I do not understand the following claim from my book:
Let $(B_t)$ be a Brownian motion on $\mathbb{R}^d$ starting at $x$. Let $\tau = \inf \{ t>0 : B_t \in \partial B( x, r) \}$. Also, let $u : \mathbb{R}^d \rightarrow \mathbb{R}$ be some integrable function. How can we show that $$ \mathbb{E} [ u(B_{\tau}) ] = \frac{1}{\sigma_{x,r} (\partial B(x,r))} \int_{\partial B(x,r)} u(y) \,d \sigma_{x,r} (y) \quad ?$$
Here $\sigma_{x,r}$ denotes the surface area measure on $\partial B(x,r)$. I know that intuitively the expectation is just the average of all the values on the boundary of $B(x,r)$, and hence this expression is obvious. But how can we prove it rigorously?
Rotational invariance tells you that $B_\tau$ has the uniform distribution on the sphere. So the expectation of $u(B_\tau)$ is the integral of $u(x)$ against the uniform distribution on the sphere. This is precisely the integral of $u$ over the sphere rescaled by the surface area, which is your expression.

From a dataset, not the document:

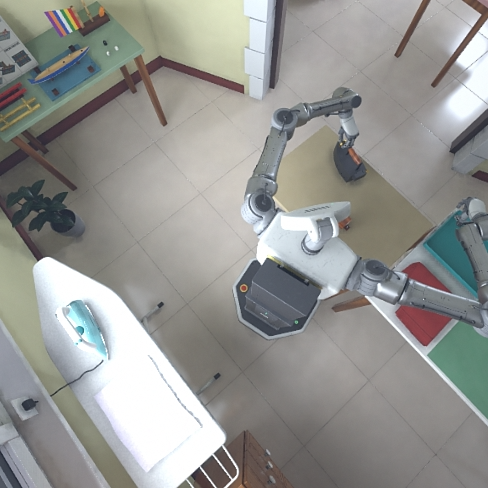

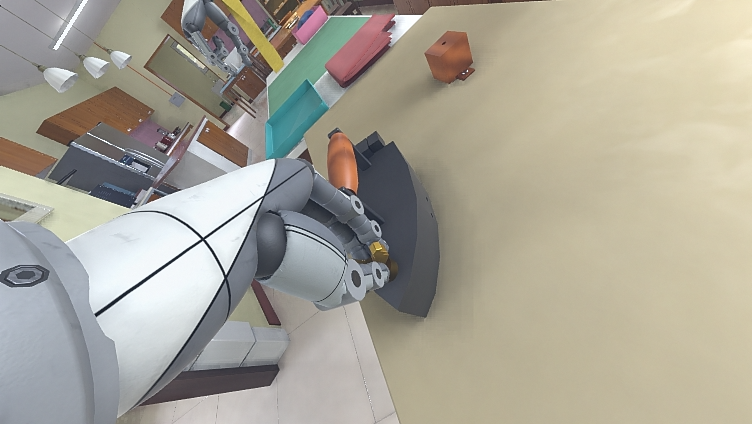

Now we can talk about proving rotational invariance. Ultimately the easiest argument comes down to checking that if $B_t$ is a Brownian motion and $Q$ is an orthogonal matrix then
$$(Q B_s)^T (Q B_t) = B_s^T Q^T Q B_t = B_s^T B_t.$$
Hence $\mathbb{E} (Q B_s)^T (Q B_t) = \min \{ s,t \}$. $Q B_t$ clearly has a.s. continuous paths and $Q B_0 = Q 0 = 0$. From there it is standard to prove that $Q B_t$ is also a Brownian motion under whatever definition you use for Brownian motion. (In my class we took this as the definition from the start; some prefer to start from independent increments.)
The above doesn't depend on which orthogonal matrix you choose for $Q$. This means $B_\tau$ has the same distribution as $Q B_\tau$ for any orthogonal matrix $Q$. The only distribution on the sphere with this property is the uniform distribution.